When Audition screened at the very first FrightFest, filmgoers did not quite know what had hit them. Lulled into a false sense of security by the hip Scream-style postmodern irony that had dominated the second half of the Nineties, not to mention by the film’s own slow-burning domestic drama, they were suddenly confronted with a climax so torturously visceral that it left them, like its protagonist, both paralysed to the spot and overstimulated in the senses, so that for some, just hearing or reading the three words above can to this day be enough to provoke Pavlovian squirming and wincing. Audition held a key place of influence upon the decade that would follow, occupying (and varying) the vanguard of J-horror, while anticipating (and also outclassing) the whole ‘torture porn’ subgenre (significantly, director Takashi Miike cameos in Hostel).

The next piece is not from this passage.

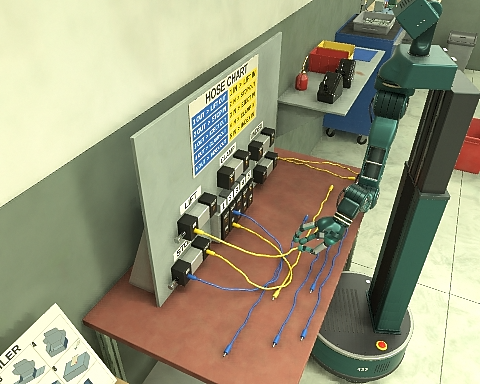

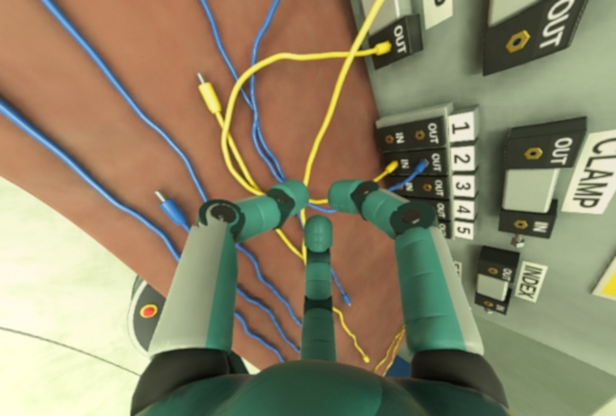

Viewed through the retrospective filter of both the US’s ‘Gitmo-ised’ Noughties foreign policy and countless subsequent race-to-excess ‘torture porn’ flicks , Audition‘s last reel might now seem a little tamer in its effect – but this just allows all that precedes it to come into sharper focus, revealing a film of two very distinct (and distinctly colour-coded) halves, carefully divided into theme and (Lynchian) fugue.
With his teenaged son’s encouragement, middle-aged widower Shigeharu (Ryo Ishibashi) is trying to move onto a new relationship with the much younger, ideal-seeming Asami (Eihi Shiina), whom he has met while pretending to conduct auditions for a phantom film. Yet as their relationship becomes serious, Shigeharu finds himself racked all at once by the intense loss and grief that still remain raw since his wife’s death seven years earlier, by the sense of marital betrayal that his reawakened sexual interest has engendered, by the guilty feelings that his rather underhanded approach to Asami has created (“I feel like a criminal,” he says), and by his general incomprehension and fear of women.
After Shigeharu finally sleeps with Asami in the film’s midway crux, all these essentially psychological torments are given full physical expression in an unfolding nightmare of erotic paranoia, gynophobia and horrific (self-)punishment. Although this second half, reconstituted from lines and motifs that appeared in the first half, is heavily signposted as a dream (it is modulated by images of Shigeharu sleeping and replete with irrational leaps of locational and personal identity), many viewers have struggled to see past its cruelly bludgeoning impact to the sweeter reality lying alongside, and have therefore confused Shigeharu’s misogyny with the film’s own, assuming sincere, sensitive Asami to be the terrifying figure that Shigeharu imagines. Yet to rewatch Miike’s trauma-inducing (and trauma-preoccupied) film now, in the cold light of day, is to realise the truth of Shigeharu’s words, recurring several times in the film: “It’ll be hard to get over, but you’ll find life is wonderful one day.”